3. Trabajaba allí; en este caso había que esperar hasta la hora de salida.
"De modo que esperando hasta esa hora -razoné- enfrento las tres posibilidades."
Esta lógica me pareció de hierre y me tranquilizó bastante para decidirme a esperar con serenidad en el café de la esquina, desde cuya vereda podía vigilar la salida de la gente. Pedí cerveza y miré el reloj: eran las tres y cuarto.
A medida que fue pasando el tiempo me fui afirmando en la última hipótesis: trabajaba allí. A las seis me levanté, pues me parecía mejor esperar en la puerta del edificio: seguramente saldría mucha gente de golpe y era posible que no la viera desde el café.
A las seis y minutos empezó a salir el personal.
A las seis y media habían salido casi todos, como se infería del hecho de que cada vez raleaban más. A las siete menos cuarto no salía casi nadie: solamente, de vez en cuando, algún alto empleado; a menos que ella fuera un alto empleado ("Absurdo", pensé) o secretaria de un alto empleado ("Eso sí", pensé con una débil esperanza). A las siete todo había terminado.
VII
mientras volvía a mi casa profundamente deprimido, trataba de pensar con claridad.
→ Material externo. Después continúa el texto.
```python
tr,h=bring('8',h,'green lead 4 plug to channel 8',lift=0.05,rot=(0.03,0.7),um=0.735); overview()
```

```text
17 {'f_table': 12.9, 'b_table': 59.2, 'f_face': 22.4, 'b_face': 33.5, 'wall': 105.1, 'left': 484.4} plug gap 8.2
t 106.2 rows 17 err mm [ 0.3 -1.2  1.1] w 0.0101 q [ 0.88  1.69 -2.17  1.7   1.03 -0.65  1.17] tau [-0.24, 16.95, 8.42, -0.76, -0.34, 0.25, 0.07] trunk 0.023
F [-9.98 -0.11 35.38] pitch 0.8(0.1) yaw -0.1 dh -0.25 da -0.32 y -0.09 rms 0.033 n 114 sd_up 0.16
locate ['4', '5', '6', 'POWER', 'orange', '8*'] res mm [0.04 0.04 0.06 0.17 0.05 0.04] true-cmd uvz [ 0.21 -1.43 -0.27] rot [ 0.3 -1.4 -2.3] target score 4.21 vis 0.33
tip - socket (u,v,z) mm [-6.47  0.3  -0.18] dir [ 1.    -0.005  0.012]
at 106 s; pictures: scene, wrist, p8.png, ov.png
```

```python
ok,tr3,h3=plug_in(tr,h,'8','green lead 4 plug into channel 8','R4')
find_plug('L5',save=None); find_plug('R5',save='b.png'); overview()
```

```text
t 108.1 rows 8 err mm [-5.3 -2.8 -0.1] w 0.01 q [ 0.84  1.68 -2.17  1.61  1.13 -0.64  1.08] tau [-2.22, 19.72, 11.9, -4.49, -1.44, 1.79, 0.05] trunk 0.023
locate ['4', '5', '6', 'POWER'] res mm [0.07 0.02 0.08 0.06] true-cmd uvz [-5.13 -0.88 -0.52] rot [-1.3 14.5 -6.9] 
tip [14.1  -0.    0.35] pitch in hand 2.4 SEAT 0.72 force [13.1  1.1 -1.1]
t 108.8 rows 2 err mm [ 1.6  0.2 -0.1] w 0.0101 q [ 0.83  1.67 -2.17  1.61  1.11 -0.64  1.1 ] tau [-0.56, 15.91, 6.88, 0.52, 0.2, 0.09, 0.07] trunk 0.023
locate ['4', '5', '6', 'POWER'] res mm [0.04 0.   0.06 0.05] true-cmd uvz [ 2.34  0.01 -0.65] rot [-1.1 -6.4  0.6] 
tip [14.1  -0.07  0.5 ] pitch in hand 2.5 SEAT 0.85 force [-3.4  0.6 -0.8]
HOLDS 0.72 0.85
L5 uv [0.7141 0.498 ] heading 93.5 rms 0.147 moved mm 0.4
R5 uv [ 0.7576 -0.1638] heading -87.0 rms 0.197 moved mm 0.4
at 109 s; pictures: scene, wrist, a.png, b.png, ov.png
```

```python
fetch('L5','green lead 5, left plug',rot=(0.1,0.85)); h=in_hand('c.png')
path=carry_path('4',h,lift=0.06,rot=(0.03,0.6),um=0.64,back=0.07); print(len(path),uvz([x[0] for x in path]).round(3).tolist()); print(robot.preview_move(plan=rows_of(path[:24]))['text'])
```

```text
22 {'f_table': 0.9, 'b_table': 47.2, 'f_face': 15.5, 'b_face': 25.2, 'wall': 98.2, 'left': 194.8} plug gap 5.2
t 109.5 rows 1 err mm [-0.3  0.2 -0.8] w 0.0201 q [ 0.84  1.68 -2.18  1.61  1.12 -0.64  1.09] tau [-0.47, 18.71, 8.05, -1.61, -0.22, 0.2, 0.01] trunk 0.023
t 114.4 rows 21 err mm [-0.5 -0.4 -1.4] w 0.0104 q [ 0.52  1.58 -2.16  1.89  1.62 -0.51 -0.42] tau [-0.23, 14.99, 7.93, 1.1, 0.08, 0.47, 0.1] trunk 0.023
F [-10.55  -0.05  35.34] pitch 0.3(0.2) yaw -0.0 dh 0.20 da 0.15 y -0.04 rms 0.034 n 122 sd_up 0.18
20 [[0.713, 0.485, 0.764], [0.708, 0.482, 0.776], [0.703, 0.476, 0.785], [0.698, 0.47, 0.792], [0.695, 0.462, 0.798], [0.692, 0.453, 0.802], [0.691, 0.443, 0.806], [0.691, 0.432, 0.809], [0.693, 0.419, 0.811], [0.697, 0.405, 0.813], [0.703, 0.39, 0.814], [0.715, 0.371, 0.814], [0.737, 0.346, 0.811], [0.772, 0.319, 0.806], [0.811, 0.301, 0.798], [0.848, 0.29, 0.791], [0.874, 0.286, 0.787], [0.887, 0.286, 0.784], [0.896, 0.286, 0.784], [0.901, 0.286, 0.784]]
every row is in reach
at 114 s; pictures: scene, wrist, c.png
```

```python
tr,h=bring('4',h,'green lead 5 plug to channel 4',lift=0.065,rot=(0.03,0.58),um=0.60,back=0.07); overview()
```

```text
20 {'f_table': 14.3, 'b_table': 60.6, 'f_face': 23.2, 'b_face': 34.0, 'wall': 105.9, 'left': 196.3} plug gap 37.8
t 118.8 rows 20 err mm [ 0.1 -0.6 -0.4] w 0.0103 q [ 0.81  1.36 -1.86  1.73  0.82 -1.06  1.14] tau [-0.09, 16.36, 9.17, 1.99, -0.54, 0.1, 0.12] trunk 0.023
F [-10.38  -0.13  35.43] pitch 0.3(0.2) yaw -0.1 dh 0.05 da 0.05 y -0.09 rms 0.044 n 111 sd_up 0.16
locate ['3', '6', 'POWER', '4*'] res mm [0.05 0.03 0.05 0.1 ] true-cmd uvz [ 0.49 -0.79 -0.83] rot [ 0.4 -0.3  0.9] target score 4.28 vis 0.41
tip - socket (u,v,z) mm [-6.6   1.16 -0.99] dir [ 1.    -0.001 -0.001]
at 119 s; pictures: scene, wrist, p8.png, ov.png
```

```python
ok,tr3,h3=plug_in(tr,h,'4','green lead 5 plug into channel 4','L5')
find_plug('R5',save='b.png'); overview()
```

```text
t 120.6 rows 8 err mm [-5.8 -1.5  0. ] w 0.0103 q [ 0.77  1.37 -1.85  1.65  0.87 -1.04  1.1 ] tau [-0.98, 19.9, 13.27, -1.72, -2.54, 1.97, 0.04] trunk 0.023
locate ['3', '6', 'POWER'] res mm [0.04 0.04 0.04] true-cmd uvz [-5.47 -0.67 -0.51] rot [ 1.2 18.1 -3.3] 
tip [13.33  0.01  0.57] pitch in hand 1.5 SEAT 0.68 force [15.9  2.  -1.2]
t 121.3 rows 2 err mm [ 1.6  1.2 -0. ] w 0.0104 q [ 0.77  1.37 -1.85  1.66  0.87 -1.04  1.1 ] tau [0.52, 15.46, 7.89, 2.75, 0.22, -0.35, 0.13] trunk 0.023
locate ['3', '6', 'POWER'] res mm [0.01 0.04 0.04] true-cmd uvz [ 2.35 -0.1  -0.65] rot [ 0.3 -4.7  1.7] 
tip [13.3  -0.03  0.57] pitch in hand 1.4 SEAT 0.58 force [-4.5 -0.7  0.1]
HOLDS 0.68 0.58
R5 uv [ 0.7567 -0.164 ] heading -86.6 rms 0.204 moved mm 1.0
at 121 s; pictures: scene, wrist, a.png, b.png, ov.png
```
Mi cerebro es un hervidero, pero cuando me pongo nervioso las ideas se me suceden como en un vertiginoso ballet; a pesar de lo cual, o quizá por eso mismo, he ido acostumbrándome a gobernarlas y ordenarlas rigurosamente; de otro modo creo que no tardaría en volverme loco.
Como dije, volví a casa en un estado de profunda depresión, pero no por eso dejé de ordenar y clasificar las ideas, pues sentí que era necesario pensar con claridad si no quería perder para siempre a la única persona que evidentemente había comprendido mi pintura.
O ella entró en la oficina para hacer una gestión, o trabajaba allí; no había otra posibilidad. Desde luego, esta última era la hipótesis más favorable. En este caso, al separarse de mí se habría sentido trastornada y decidiría volver a su casa. Era necesario esperarla, pues, al otro día, frente a la entrada.
Analicé luego la otra posibilidad: la gestión. Podría haber sucedido que, trastornada por el encuentro, hubiera vuelto a la casa y decidido dejar la gestión para el otro día. También en este caso correspondía esperarla en la entrada.
Estas dos eran las posibilidades favorables. La otra era terrible: la gestión había sido hecha mientras yo llegaba al edificio y durante mi aventura de ida y vuelta en el ascensor. Es decir, que nos habíamos cruzado sin vernos. El tiempo de todo este proceso era muy breve y era muy improbable que las cosas hubieran sucedido de este modo, pero era posible: bien podía consistir la famosa gestión en entregar una carta, por ejemplo. En tales condiciones creí inútil volver al otro día a esperar.
Había, sin embargo, dos posibilidades favorables y me aferré a ellas con desesperación.